Why the FBI and DOJ are still wrong

http://www.examiner.com/islamic-in-detroit/why-the-fbi-and-doj-are-still-wrong

Why the FBI and DOJ are still wrong

By Heather Jackson

October 25, 2010. As we approach the anniversary of the death of local Imam Luqman Abdallah, many questions remain unanswered. If one has the right to innocence until proven guilty, then it would surely stand that in death one has more of a right to that innocence until it is proven guilty. Imam Luqman lost his life without an opportunity to be heard. At the very least, law enforcement officials must prove that the taking of this man’s life was warranted. For the community to ignore this issue would be to the detriment of its citizens. If it can happen to one person, it can happen to all.

The Detroit Free Press recently offered a few minutes of the tape they acquired through a FOIA request depicting the take down in the warehouse including the death of  Imam Luqman. The tape raises many more questions than it answers. The tape depicts men in a warehouse working, and then what amounts to CQC or close quarters combat. CQC is typically used to move quickly to subdue potential criminals who are thought to be highly violent, i.e., hostage situations. As one can clearly see in this video, these men were clearly caught off guard and seemingly scared. They had no visible weapons. Once the lasers were visible, they were surrendering and on the floor.  The video is not helpful in understanding why Imam Luqman was shot, as there is no clear depiction of what happened. All that can be seen is a hesitation on the part of Imam Luqman to get on the ground, men with drawn guns, a dog going in and out.

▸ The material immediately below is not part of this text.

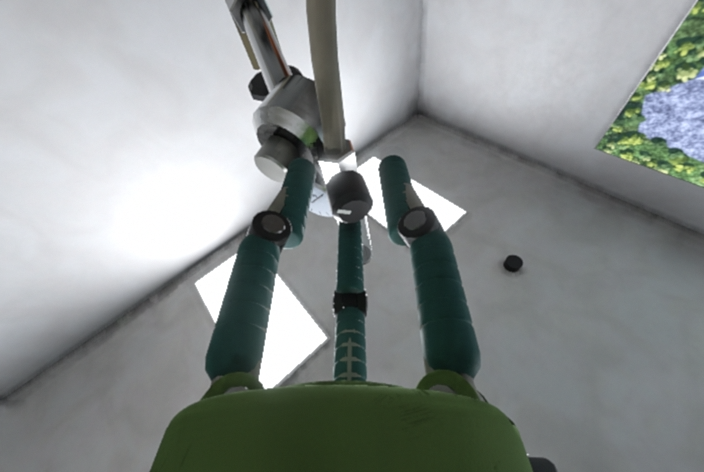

According to the information that has been made available to the public, the FBI initiated this investigation based on some informant’s ideas that this group of impoverished Black Muslim men were plotting to somehow overthrow the government. After three years of surveillance and with at least one if not more informants inside, they were not able to make a case for treason or terrorism. At the end of the day, they claimed only petty crimes that are normally handled by local police departments.

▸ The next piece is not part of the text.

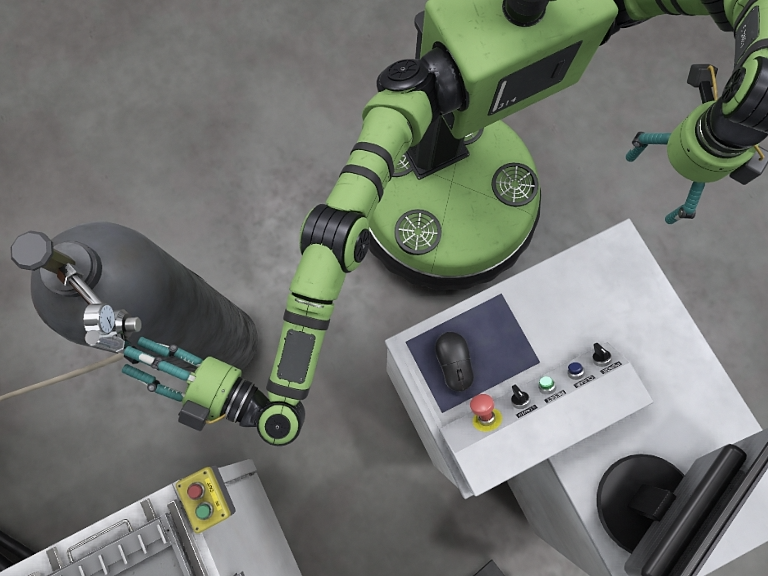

It is normal for the unit initiating an investigation to continue it. What gets confusing in this case is why the FBI targeted these people to begin with and why when they discovered this was not a group with terrorist activities they didn’t either turn this over to local law enforcement or discontinue using tactics meant for such activities like CQC? In the absence of the DOJ independent investigation answering these questions or the FBI themselves, these questions remain especially when you compare this case to another that was within months of Imam Luqman’s death.

In March 2010, nine members of the Hutaree militia group were arrested and taken without incident into custody by local law enforcement in three different states including Michigan. This militia group had plans, training and tactical plans to assault law enforcement agencies to start a revolution within the United States. The Federal judge in this case released the nine people arrested to be freed until trial citing the prosecutors did not demonstrate that they were of potential harm to anyone if they were released.

When you have one group of men who are unarmed, indigent and moving TVs in warehouse and believed to be religious men in a community of religious people taken into custody in such a violent way that one dies as a result, and you have another group who have weapons, plans and training and are taken without incident and released this raises large and looming questions. One obvious difference is that the Hutaree members are white and these Muslim men were majority black. In the American narrative that raises a lot of issues. Is it race that made the difference here? The Hutaree claim to be Christian and Imam Luqman was clearly Muslim. Was religion the issue? Where are those we are to entrust with service and protection to answer these questions.

As we approach the anniversary of a seemingly innocent man’s death, we should not get lost in details and remember the larger questions why were these men targeted and that every man even in death is innocent until proven guilty. Why is the government willing to forego trust with its citizens? What is it hiding? We have a duty to question the methods used to protect us.